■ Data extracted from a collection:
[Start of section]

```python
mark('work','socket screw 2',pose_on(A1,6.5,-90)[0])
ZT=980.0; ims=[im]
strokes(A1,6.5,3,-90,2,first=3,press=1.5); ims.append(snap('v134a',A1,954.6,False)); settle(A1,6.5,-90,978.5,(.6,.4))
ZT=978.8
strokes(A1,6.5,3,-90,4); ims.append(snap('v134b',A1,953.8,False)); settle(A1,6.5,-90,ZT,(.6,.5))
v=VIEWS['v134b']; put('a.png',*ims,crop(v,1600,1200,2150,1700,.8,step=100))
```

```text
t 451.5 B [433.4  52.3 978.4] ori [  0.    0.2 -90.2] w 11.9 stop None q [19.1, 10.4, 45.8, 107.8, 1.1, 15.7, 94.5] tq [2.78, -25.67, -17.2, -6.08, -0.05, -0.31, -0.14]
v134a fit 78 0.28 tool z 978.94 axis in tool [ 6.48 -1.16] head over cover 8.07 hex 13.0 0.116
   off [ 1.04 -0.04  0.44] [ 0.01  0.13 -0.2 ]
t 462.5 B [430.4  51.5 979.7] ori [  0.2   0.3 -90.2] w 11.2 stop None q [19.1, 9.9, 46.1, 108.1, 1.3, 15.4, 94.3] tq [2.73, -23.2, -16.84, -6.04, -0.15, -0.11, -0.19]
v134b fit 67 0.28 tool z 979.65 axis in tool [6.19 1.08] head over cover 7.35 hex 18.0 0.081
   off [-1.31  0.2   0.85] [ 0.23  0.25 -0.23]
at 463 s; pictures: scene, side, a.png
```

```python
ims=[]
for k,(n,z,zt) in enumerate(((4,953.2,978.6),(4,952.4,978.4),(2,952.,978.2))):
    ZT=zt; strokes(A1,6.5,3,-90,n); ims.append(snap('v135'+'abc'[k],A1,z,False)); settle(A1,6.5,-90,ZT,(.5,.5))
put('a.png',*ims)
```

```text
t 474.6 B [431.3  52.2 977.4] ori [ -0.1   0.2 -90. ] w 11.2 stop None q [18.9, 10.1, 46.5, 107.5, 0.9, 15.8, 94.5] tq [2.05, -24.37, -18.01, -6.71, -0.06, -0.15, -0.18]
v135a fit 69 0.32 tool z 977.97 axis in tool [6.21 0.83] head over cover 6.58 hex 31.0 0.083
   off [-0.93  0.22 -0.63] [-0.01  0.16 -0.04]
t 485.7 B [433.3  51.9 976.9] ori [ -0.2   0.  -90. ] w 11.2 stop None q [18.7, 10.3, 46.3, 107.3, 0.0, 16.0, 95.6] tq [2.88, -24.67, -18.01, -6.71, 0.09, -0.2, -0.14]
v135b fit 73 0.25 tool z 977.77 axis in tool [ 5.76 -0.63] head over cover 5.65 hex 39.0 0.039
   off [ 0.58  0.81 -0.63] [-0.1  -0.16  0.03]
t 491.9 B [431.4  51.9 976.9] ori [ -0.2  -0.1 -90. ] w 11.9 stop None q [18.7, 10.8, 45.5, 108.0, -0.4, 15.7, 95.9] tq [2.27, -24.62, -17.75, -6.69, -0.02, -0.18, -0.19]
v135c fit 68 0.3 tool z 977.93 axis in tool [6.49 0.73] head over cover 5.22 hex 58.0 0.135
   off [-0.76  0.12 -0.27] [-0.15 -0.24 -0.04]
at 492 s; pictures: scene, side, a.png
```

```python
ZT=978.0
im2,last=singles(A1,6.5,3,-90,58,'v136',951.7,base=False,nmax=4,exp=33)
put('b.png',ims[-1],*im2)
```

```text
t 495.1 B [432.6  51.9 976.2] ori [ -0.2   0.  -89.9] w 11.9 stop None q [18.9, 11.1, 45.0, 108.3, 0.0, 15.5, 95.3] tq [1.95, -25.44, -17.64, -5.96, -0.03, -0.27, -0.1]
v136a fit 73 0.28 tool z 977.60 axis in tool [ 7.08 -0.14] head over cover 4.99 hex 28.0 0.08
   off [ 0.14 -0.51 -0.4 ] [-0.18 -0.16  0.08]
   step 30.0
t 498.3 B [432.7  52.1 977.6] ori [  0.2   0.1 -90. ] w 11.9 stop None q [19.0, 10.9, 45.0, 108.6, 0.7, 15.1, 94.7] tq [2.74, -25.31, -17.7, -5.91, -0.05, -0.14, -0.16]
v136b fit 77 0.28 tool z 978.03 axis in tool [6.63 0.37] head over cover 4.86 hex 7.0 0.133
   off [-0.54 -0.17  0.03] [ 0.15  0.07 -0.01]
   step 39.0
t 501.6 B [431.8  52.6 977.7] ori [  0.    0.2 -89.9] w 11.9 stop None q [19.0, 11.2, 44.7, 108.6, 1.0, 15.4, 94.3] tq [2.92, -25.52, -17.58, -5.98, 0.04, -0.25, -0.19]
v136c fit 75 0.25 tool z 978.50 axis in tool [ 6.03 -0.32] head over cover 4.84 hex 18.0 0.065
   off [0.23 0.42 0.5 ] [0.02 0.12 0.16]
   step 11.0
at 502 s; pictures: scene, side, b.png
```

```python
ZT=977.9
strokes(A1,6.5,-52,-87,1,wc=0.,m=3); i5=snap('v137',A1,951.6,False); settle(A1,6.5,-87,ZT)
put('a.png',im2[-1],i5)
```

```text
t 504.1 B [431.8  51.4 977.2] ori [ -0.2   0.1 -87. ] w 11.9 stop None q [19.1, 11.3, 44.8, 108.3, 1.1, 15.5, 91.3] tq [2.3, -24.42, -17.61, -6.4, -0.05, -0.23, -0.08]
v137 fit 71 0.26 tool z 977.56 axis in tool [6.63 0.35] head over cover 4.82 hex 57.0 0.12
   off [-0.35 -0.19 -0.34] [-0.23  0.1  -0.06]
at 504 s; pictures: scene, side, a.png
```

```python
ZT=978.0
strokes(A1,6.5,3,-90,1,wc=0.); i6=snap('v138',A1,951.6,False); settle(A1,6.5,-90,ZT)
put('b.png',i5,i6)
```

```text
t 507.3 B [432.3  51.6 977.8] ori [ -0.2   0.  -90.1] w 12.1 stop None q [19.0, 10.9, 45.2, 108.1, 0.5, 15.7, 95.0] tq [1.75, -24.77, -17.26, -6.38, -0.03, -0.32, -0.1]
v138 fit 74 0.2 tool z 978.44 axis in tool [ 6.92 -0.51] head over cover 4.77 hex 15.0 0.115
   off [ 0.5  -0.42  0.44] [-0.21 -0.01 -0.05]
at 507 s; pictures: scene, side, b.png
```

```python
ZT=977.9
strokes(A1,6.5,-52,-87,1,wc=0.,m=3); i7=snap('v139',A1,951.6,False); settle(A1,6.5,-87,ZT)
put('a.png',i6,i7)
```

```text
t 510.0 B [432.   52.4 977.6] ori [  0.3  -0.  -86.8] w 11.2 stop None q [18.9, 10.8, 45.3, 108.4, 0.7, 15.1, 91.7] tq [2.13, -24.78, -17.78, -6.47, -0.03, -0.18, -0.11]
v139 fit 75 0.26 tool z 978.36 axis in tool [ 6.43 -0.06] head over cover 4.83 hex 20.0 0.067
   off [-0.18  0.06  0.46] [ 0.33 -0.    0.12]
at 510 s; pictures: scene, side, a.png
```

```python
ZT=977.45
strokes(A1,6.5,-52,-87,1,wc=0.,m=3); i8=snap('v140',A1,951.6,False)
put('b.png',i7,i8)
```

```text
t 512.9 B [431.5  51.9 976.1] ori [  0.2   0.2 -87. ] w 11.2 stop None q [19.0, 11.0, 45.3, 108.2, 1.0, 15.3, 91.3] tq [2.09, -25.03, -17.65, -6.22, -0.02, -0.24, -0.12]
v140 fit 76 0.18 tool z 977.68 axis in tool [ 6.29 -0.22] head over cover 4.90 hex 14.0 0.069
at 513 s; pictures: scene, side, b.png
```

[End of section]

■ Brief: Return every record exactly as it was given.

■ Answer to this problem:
```python
mark('work','socket screw 2',pose_on(A1,6.5,-90)[0])
ZT=980.0; ims=[im]
strokes(A1,6.5,3,-90,2,first=3,press=1.5); ims.append(snap('v134a',A1,954.6,False)); settle(A1,6.5,-90,978.5,(.6,.4))
ZT=978.8
strokes(A1,6.5,3,-90,4); ims.append(snap('v134b',A1,953.8,False)); settle(A1,6.5,-90,ZT,(.6,.5))
v=VIEWS['v134b']; put('a.png',*ims,crop(v,1600,1200,2150,1700,.8,step=100))
```

```text
t 451.5 B [433.4  52.3 978.4] ori [  0.    0.2 -90.2] w 11.9 stop None q [19.1, 10.4, 45.8, 107.8, 1.1, 15.7, 94.5] tq [2.78, -25.67, -17.2, -6.08, -0.05, -0.31, -0.14]
v134a fit 78 0.28 tool z 978.94 axis in tool [ 6.48 -1.16] head over cover 8.07 hex 13.0 0.116
   off [ 1.04 -0.04  0.44] [ 0.01  0.13 -0.2 ]
t 462.5 B [430.4  51.5 979.7] ori [  0.2   0.3 -90.2] w 11.2 stop None q [19.1, 9.9, 46.1, 108.1, 1.3, 15.4, 94.3] tq [2.73, -23.2, -16.84, -6.04, -0.15, -0.11, -0.19]
v134b fit 67 0.28 tool z 979.65 axis in tool [6.19 1.08] head over cover 7.35 hex 18.0 0.081
   off [-1.31  0.2   0.85] [ 0.23  0.25 -0.23]
at 463 s; pictures: scene, side, a.png
```

```python
ims=[]
for k,(n,z,zt) in enumerate(((4,953.2,978.6),(4,952.4,978.4),(2,952.,978.2))):
    ZT=zt; strokes(A1,6.5,3,-90,n); ims.append(snap('v135'+'abc'[k],A1,z,False)); settle(A1,6.5,-90,ZT,(.5,.5))
put('a.png',*ims)
```

```text
t 474.6 B [431.3  52.2 977.4] ori [ -0.1   0.2 -90. ] w 11.2 stop None q [18.9, 10.1, 46.5, 107.5, 0.9, 15.8, 94.5] tq [2.05, -24.37, -18.01, -6.71, -0.06, -0.15, -0.18]
v135a fit 69 0.32 tool z 977.97 axis in tool [6.21 0.83] head over cover 6.58 hex 31.0 0.083
   off [-0.93  0.22 -0.63] [-0.01  0.16 -0.04]
t 485.7 B [433.3  51.9 976.9] ori [ -0.2   0.  -90. ] w 11.2 stop None q [18.7, 10.3, 46.3, 107.3, 0.0, 16.0, 95.6] tq [2.88, -24.67, -18.01, -6.71, 0.09, -0.2, -0.14]
v135b fit 73 0.25 tool z 977.77 axis in tool [ 5.76 -0.63] head over cover 5.65 hex 39.0 0.039
   off [ 0.58  0.81 -0.63] [-0.1  -0.16  0.03]
t 491.9 B [431.4  51.9 976.9] ori [ -0.2  -0.1 -90. ] w 11.9 stop None q [18.7, 10.8, 45.5, 108.0, -0.4, 15.7, 95.9] tq [2.27, -24.62, -17.75, -6.69, -0.02, -0.18, -0.19]
v135c fit 68 0.3 tool z 977.93 axis in tool [6.49 0.73] head over cover 5.22 hex 58.0 0.135
   off [-0.76  0.12 -0.27] [-0.15 -0.24 -0.04]
at 492 s; pictures: scene, side, a.png
```

```python
ZT=978.0
im2,last=singles(A1,6.5,3,-90,58,'v136',951.7,base=False,nmax=4,exp=33)
put('b.png',ims[-1],*im2)
```

```text
t 495.1 B [432.6  51.9 976.2] ori [ -0.2   0.  -89.9] w 11.9 stop None q [18.9, 11.1, 45.0, 108.3, 0.0, 15.5, 95.3] tq [1.95, -25.44, -17.64, -5.96, -0.03, -0.27, -0.1]
v136a fit 73 0.28 tool z 977.60 axis in tool [ 7.08 -0.14] head over cover 4.99 hex 28.0 0.08
   off [ 0.14 -0.51 -0.4 ] [-0.18 -0.16  0.08]
   step 30.0
t 498.3 B [432.7  52.1 977.6] ori [  0.2   0.1 -90. ] w 11.9 stop None q [19.0, 10.9, 45.0, 108.6, 0.7, 15.1, 94.7] tq [2.74, -25.31, -17.7, -5.91, -0.05, -0.14, -0.16]
v136b fit 77 0.28 tool z 978.03 axis in tool [6.63 0.37] head over cover 4.86 hex 7.0 0.133
   off [-0.54 -0.17  0.03] [ 0.15  0.07 -0.01]
   step 39.0
t 501.6 B [431.8  52.6 977.7] ori [  0.    0.2 -89.9] w 11.9 stop None q [19.0, 11.2, 44.7, 108.6, 1.0, 15.4, 94.3] tq [2.92, -25.52, -17.58, -5.98, 0.04, -0.25, -0.19]
v136c fit 75 0.25 tool z 978.50 axis in tool [ 6.03 -0.32] head over cover 4.84 hex 18.0 0.065
   off [0.23 0.42 0.5 ] [0.02 0.12 0.16]
   step 11.0
at 502 s; pictures: scene, side, b.png
```

```python
ZT=977.9
strokes(A1,6.5,-52,-87,1,wc=0.,m=3); i5=snap('v137',A1,951.6,False); settle(A1,6.5,-87,ZT)
put('a.png',im2[-1],i5)
```

```text
t 504.1 B [431.8  51.4 977.2] ori [ -0.2   0.1 -87. ] w 11.9 stop None q [19.1, 11.3, 44.8, 108.3, 1.1, 15.5, 91.3] tq [2.3, -24.42, -17.61, -6.4, -0.05, -0.23, -0.08]
v137 fit 71 0.26 tool z 977.56 axis in tool [6.63 0.35] head over cover 4.82 hex 57.0 0.12
   off [-0.35 -0.19 -0.34] [-0.23  0.1  -0.06]
at 504 s; pictures: scene, side, a.png
```

```python
ZT=978.0
strokes(A1,6.5,3,-90,1,wc=0.); i6=snap('v138',A1,951.6,False); settle(A1,6.5,-90,ZT)
put('b.png',i5,i6)
```

```text
t 507.3 B [432.3  51.6 977.8] ori [ -0.2   0.  -90.1] w 12.1 stop None q [19.0, 10.9, 45.2, 108.1, 0.5, 15.7, 95.0] tq [1.75, -24.77, -17.26, -6.38, -0.03, -0.32, -0.1]
v138 fit 74 0.2 tool z 978.44 axis in tool [ 6.92 -0.51] head over cover 4.77 hex 15.0 0.115
   off [ 0.5  -0.42  0.44] [-0.21 -0.01 -0.05]
at 507 s; pictures: scene, side, b.png
```

```python
ZT=977.9
strokes(A1,6.5,-52,-87,1,wc=0.,m=3); i7=snap('v139',A1,951.6,False); settle(A1,6.5,-87,ZT)
put('a.png',i6,i7)
```

```text
t 510.0 B [432.   52.4 977.6] ori [  0.3  -0.  -86.8] w 11.2 stop None q [18.9, 10.8, 45.3, 108.4, 0.7, 15.1, 91.7] tq [2.13, -24.78, -17.78, -6.47, -0.03, -0.18, -0.11]
v139 fit 75 0.26 tool z 978.36 axis in tool [ 6.43 -0.06] head over cover 4.83 hex 20.0 0.067
   off [-0.18  0.06  0.46] [ 0.33 -0.    0.12]
at 510 s; pictures: scene, side, a.png
```

```python
ZT=977.45
strokes(A1,6.5,-52,-87,1,wc=0.,m=3); i8=snap('v140',A1,951.6,False)
put('b.png',i7,i8)
```

```text
t 512.9 B [431.5  51.9 976.1] ori [  0.2   0.2 -87. ] w 11.2 stop None q [19.0, 11.0, 45.3, 108.2, 1.0, 15.3, 91.3] tq [2.09, -25.03, -17.65, -6.22, -0.02, -0.24, -0.12]
v140 fit 76 0.18 tool z 977.68 axis in tool [ 6.29 -0.22] head over cover 4.90 hex 14.0 0.069
at 513 s; pictures: scene, side, b.png
```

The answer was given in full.